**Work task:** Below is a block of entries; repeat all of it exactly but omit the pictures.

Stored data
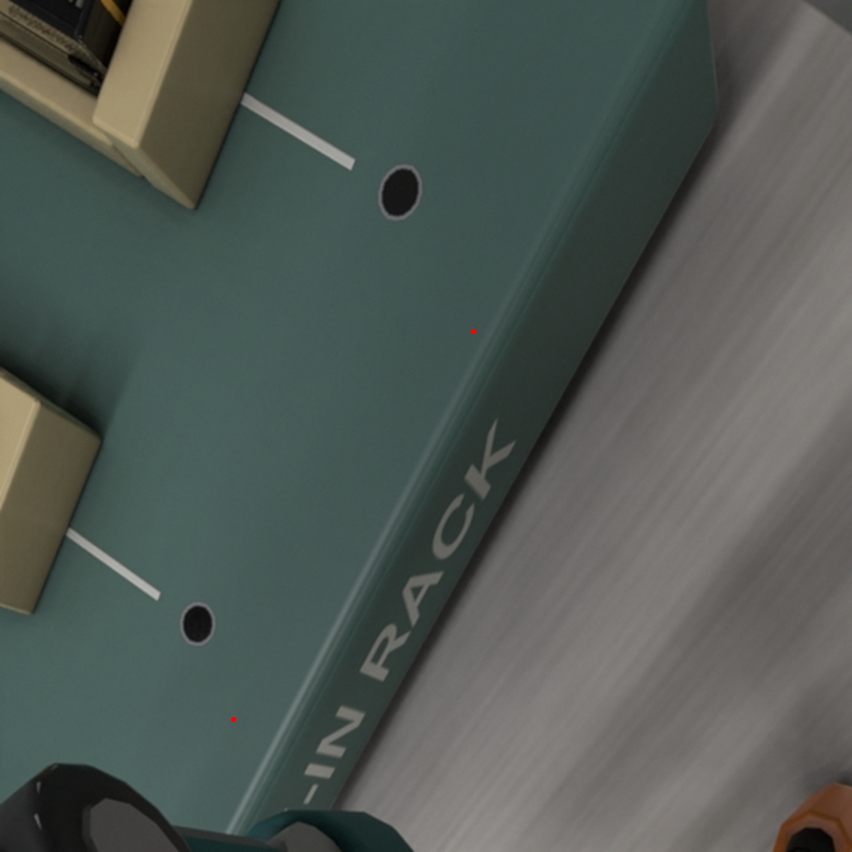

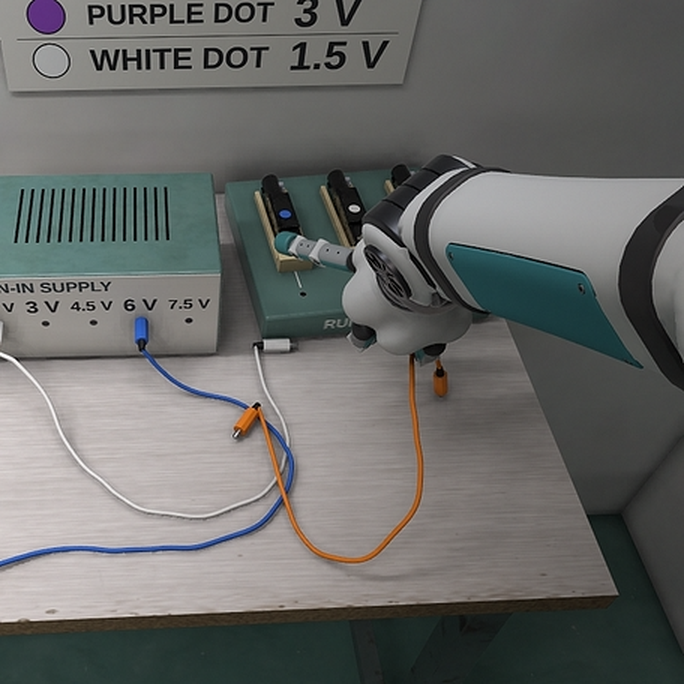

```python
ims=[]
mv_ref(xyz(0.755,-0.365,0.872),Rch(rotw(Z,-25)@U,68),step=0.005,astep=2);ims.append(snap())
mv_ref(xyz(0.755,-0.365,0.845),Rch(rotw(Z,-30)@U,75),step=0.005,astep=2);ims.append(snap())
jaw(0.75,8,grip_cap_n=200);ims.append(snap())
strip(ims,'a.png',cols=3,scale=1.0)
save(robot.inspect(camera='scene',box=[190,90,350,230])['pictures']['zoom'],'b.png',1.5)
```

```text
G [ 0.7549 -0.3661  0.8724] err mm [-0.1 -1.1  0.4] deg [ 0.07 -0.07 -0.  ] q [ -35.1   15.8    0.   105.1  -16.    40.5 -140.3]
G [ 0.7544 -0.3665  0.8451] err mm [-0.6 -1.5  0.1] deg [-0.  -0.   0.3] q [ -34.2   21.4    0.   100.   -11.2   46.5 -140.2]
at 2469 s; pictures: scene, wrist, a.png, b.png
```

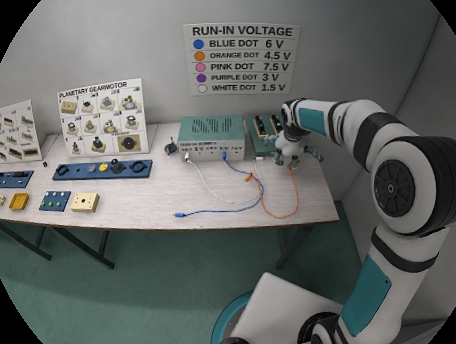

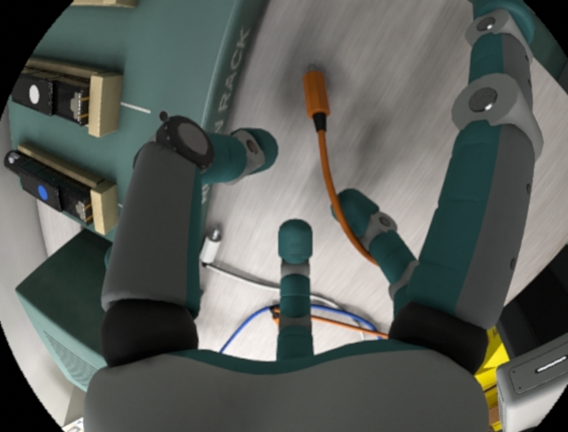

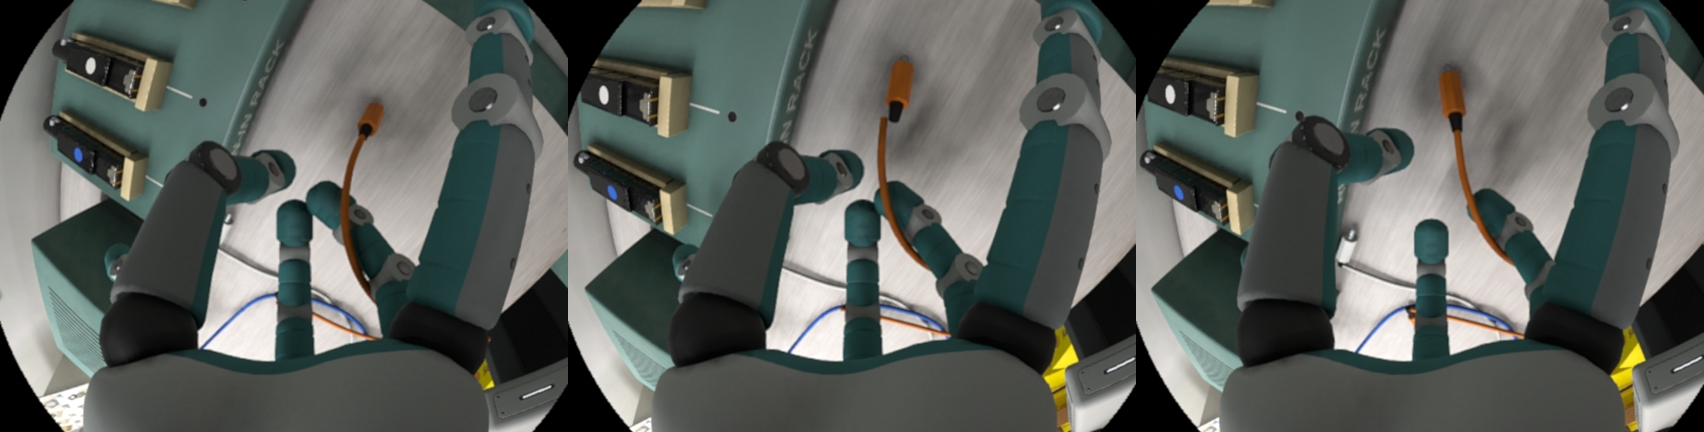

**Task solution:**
```python
ims=[]
mv_ref(xyz(0.755,-0.365,0.872),Rch(rotw(Z,-25)@U,68),step=0.005,astep=2);ims.append(snap())
mv_ref(xyz(0.755,-0.365,0.845),Rch(rotw(Z,-30)@U,75),step=0.005,astep=2);ims.append(snap())
jaw(0.75,8,grip_cap_n=200);ims.append(snap())
strip(ims,'a.png',cols=3,scale=1.0)
save(robot.inspect(camera='scene',box=[190,90,350,230])['pictures']['zoom'],'b.png',1.5)
```

```text
G [ 0.7549 -0.3661  0.8724] err mm [-0.1 -1.1  0.4] deg [ 0.07 -0.07 -0.  ] q [ -35.1   15.8    0.   105.1  -16.    40.5 -140.3]
G [ 0.7544 -0.3665  0.8451] err mm [-0.6 -1.5  0.1] deg [-0.  -0.   0.3] q [ -34.2   21.4    0.   100.   -11.2   46.5 -140.2]
at 2469 s; pictures: scene, wrist, a.png, b.png
```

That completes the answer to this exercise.